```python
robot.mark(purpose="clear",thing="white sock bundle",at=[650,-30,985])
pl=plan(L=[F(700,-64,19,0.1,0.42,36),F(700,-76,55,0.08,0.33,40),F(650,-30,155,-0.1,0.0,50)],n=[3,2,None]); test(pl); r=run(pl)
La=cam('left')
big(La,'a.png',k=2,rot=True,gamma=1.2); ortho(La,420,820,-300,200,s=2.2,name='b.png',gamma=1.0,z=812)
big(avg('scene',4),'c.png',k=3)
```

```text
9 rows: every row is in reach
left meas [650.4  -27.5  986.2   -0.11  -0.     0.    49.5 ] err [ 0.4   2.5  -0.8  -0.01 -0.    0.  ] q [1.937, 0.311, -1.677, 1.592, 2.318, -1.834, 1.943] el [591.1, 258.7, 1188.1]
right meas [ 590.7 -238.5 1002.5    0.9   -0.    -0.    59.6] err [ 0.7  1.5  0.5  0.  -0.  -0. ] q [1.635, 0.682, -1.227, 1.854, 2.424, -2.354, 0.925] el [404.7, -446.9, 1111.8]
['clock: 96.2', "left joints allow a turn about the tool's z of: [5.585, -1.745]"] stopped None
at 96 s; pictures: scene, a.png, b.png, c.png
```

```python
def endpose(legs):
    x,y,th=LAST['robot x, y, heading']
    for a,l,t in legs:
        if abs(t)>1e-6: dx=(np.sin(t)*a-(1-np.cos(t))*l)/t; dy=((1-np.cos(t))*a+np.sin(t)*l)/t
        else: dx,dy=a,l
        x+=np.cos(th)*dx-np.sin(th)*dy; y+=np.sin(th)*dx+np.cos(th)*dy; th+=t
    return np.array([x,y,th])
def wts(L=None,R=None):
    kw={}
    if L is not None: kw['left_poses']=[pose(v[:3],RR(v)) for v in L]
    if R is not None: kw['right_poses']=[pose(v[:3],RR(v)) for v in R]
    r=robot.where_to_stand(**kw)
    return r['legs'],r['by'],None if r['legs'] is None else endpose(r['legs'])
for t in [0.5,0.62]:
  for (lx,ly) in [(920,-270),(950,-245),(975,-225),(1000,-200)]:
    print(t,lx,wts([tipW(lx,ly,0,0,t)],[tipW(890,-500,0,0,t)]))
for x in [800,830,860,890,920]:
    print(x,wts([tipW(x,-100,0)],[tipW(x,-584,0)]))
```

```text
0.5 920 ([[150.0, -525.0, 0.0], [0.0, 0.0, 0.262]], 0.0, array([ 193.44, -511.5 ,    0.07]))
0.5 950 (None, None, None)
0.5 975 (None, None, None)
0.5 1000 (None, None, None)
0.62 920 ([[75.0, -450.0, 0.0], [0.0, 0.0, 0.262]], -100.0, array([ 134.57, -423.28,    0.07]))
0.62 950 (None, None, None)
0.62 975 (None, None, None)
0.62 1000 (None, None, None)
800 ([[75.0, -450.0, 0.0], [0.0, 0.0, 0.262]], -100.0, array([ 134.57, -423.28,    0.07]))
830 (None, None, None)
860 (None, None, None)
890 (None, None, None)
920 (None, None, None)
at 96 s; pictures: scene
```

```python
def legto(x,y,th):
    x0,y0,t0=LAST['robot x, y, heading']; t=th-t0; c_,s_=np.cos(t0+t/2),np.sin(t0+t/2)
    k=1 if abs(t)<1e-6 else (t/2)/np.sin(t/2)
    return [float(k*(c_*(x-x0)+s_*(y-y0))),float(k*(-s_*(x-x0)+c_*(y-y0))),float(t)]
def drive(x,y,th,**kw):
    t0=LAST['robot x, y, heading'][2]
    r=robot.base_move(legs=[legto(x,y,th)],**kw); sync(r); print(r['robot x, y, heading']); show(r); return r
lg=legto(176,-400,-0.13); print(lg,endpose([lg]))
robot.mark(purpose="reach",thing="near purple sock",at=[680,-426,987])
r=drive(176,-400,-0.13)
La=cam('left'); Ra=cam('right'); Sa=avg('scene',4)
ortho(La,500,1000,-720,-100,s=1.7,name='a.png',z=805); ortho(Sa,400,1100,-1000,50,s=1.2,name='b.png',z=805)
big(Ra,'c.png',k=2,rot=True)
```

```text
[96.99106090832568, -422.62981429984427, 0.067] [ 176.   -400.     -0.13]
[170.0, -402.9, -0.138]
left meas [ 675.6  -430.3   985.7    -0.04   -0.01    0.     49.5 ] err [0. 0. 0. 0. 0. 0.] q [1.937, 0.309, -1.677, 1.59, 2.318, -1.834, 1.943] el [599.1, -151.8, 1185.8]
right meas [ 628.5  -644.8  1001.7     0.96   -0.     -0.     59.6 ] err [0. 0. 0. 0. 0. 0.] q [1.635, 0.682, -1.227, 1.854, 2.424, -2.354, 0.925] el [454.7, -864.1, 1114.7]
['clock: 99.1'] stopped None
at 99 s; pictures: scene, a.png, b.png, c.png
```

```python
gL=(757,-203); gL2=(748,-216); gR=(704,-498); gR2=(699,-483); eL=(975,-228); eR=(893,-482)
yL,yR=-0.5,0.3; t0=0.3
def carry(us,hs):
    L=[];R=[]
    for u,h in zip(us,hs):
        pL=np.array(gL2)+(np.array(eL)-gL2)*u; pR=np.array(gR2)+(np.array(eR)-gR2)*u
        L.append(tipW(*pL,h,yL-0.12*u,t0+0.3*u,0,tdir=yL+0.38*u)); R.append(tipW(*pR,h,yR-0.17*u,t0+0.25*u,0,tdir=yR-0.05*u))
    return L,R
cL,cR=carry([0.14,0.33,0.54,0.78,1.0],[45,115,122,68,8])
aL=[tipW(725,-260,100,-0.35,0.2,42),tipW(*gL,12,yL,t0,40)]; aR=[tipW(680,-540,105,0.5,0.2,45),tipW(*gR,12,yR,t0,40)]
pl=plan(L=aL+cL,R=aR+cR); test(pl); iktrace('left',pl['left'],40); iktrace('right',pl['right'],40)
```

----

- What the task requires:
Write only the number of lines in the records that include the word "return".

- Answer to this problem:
5